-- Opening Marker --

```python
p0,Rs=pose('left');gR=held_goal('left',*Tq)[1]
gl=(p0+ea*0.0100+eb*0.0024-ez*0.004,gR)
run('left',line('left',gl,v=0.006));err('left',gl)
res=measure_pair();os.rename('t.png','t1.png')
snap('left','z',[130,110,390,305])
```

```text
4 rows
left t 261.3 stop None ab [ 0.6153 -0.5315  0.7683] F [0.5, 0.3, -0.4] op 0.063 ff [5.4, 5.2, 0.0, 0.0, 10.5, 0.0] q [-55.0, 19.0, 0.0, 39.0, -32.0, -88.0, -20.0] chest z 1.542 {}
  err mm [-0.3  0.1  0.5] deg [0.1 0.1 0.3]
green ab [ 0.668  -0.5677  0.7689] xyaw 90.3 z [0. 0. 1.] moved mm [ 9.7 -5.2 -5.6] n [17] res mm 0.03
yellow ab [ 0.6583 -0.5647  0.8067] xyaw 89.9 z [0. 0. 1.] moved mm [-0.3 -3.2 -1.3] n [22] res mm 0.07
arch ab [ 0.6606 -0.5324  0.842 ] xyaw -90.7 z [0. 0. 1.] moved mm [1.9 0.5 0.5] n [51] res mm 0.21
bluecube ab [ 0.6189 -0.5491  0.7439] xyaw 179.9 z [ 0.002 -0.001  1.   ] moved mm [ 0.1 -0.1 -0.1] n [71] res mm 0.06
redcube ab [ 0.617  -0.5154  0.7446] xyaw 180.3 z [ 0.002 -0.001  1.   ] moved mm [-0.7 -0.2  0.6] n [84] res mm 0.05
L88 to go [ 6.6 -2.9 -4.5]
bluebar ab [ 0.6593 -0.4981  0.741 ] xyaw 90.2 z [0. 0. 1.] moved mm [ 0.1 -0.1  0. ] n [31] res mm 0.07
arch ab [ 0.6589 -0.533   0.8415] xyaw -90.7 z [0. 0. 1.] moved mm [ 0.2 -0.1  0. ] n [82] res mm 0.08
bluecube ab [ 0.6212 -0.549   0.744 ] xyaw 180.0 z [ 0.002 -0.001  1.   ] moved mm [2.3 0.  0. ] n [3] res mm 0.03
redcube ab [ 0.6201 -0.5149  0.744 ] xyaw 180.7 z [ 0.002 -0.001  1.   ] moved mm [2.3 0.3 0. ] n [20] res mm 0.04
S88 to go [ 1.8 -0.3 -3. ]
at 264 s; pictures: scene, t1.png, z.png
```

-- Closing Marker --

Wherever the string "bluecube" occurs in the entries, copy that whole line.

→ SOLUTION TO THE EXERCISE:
bluecube ab [ 0.6189 -0.5491  0.7439] xyaw 179.9 z [ 0.002 -0.001  1.   ] moved mm [ 0.1 -0.1 -0.1] n [71] res mm 0.06
bluecube ab [ 0.6212 -0.549   0.744 ] xyaw 180.0 z [ 0.002 -0.001  1.   ] moved mm [2.3 0.  0. ] n [3] res mm 0.03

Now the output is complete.